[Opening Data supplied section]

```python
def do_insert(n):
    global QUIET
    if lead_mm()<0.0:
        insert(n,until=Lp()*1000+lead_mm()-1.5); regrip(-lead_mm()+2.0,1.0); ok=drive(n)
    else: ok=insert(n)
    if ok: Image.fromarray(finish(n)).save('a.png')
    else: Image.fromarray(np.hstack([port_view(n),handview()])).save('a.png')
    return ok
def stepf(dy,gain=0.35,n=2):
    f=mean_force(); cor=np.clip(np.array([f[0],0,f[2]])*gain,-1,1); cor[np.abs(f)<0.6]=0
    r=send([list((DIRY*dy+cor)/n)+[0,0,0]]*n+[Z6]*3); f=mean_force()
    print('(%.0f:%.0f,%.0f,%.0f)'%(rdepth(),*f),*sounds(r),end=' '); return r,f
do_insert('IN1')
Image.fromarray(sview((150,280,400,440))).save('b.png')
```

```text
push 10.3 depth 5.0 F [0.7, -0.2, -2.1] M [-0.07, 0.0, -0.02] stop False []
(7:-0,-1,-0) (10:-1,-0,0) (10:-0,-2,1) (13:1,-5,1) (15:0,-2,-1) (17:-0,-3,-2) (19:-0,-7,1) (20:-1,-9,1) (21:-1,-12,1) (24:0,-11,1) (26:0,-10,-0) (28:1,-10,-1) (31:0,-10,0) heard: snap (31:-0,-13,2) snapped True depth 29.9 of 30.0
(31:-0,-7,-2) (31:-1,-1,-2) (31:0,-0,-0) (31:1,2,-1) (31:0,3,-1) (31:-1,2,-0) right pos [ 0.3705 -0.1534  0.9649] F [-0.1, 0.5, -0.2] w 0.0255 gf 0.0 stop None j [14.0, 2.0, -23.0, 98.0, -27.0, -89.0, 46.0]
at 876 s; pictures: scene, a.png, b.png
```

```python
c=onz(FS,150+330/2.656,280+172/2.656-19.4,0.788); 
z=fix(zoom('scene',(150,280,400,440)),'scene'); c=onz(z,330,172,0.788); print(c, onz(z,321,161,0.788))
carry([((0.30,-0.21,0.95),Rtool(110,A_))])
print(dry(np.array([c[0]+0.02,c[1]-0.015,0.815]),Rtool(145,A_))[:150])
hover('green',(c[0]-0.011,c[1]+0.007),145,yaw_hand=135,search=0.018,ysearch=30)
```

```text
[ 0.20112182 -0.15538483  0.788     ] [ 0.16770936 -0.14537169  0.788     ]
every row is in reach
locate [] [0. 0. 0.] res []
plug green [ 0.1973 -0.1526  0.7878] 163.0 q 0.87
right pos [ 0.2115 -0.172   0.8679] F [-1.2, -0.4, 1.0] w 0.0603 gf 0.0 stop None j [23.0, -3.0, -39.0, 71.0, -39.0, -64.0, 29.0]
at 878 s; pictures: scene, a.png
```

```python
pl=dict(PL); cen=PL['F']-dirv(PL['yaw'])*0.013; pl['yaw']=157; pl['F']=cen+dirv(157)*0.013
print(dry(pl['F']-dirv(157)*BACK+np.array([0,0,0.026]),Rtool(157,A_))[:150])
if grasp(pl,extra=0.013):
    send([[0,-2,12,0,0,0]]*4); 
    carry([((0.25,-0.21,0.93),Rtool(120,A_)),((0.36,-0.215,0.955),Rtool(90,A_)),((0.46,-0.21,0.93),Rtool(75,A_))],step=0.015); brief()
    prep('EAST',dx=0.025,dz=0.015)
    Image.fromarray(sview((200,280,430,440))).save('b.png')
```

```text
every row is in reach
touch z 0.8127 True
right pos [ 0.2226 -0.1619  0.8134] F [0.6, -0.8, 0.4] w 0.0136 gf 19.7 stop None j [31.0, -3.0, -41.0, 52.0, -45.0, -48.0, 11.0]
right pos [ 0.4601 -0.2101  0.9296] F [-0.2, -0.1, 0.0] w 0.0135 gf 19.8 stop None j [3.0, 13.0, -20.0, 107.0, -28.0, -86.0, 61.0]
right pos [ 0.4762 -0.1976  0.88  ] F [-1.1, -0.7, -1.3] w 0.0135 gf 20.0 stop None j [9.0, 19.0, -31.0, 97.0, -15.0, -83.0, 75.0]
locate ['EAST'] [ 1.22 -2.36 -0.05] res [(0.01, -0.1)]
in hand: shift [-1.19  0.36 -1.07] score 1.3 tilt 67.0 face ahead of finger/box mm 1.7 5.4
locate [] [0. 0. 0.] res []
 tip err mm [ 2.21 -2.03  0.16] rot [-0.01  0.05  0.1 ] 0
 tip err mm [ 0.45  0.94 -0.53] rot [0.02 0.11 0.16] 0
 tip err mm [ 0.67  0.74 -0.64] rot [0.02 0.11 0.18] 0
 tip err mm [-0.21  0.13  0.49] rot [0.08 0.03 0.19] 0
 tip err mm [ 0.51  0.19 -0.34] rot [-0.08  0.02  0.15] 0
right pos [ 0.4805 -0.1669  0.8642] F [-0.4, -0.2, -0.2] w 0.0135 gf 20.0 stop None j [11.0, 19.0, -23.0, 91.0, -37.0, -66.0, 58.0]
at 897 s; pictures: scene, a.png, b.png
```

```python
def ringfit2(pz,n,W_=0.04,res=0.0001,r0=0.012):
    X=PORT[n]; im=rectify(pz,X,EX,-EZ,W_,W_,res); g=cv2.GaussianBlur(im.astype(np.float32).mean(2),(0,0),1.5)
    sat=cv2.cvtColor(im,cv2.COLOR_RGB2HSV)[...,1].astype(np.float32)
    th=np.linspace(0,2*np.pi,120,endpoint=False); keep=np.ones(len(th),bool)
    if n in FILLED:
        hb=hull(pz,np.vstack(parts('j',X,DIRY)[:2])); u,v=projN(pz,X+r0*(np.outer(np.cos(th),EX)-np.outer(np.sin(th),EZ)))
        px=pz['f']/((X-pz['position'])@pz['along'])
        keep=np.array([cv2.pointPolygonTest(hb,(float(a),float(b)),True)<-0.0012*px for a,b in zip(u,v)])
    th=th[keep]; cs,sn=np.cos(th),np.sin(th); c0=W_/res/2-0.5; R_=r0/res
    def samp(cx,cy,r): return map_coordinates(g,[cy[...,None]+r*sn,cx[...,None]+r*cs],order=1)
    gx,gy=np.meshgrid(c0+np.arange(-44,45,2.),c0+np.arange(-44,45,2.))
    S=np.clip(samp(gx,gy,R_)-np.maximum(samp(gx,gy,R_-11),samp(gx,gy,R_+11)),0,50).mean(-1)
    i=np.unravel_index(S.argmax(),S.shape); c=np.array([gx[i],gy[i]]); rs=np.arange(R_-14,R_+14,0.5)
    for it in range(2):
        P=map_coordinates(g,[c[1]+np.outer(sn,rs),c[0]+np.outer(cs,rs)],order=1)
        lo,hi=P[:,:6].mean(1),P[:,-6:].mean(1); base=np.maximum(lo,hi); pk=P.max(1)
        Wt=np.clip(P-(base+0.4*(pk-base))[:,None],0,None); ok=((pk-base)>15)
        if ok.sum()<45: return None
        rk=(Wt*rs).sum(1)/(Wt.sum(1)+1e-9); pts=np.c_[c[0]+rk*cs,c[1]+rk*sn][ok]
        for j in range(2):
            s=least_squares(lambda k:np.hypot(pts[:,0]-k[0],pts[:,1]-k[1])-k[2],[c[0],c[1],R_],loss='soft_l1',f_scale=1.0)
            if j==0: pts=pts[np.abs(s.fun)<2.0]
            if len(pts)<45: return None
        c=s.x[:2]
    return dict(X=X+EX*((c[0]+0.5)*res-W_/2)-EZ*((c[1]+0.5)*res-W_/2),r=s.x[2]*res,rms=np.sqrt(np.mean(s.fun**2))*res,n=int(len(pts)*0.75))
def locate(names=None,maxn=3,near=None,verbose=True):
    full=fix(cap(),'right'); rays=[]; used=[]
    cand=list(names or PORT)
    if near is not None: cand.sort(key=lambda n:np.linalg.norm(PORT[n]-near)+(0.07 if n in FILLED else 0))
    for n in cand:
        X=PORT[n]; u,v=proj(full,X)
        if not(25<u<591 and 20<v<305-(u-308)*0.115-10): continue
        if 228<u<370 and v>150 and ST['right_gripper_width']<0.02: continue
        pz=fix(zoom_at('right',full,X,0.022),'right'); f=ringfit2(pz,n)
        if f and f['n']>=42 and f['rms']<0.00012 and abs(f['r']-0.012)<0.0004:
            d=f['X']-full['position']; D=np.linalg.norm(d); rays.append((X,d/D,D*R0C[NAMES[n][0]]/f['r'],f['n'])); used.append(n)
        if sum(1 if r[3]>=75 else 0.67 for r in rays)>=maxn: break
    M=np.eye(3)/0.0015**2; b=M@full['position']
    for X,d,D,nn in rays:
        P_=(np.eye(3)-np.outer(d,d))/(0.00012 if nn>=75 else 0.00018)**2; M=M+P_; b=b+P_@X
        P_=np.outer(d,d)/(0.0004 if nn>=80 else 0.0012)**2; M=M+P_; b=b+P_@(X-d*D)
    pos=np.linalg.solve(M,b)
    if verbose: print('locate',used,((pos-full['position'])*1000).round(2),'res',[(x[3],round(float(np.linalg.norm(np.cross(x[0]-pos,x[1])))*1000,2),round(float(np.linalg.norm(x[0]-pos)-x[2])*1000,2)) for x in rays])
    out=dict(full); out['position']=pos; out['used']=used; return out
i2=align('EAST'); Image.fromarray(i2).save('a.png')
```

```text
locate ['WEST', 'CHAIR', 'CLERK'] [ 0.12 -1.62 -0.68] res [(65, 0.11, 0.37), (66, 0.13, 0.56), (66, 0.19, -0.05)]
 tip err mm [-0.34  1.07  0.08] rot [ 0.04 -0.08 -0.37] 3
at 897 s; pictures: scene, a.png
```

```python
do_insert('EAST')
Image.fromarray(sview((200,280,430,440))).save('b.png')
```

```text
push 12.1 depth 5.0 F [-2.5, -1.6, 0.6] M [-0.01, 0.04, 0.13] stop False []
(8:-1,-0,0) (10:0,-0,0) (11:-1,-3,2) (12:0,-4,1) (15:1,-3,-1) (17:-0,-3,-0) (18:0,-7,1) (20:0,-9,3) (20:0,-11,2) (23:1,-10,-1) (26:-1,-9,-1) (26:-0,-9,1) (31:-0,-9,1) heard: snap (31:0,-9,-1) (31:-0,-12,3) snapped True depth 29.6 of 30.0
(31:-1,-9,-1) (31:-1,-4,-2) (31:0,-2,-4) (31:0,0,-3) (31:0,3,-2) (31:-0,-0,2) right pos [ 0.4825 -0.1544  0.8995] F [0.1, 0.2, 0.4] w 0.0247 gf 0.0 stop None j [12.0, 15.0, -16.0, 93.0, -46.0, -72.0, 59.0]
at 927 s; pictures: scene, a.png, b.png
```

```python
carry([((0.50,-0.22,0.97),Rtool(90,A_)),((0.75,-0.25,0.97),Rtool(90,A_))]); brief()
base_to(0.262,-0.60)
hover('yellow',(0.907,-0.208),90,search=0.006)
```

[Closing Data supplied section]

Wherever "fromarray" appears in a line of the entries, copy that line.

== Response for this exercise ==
    if ok: Image.fromarray(finish(n)).save('a.png')
    else: Image.fromarray(np.hstack([port_view(n),handview()])).save('a.png')
Image.fromarray(sview((150,280,400,440))).save('b.png')
    Image.fromarray(sview((200,280,430,440))).save('b.png')
i2=align('EAST'); Image.fromarray(i2).save('a.png')
Image.fromarray(sview((200,280,430,440))).save('b.png')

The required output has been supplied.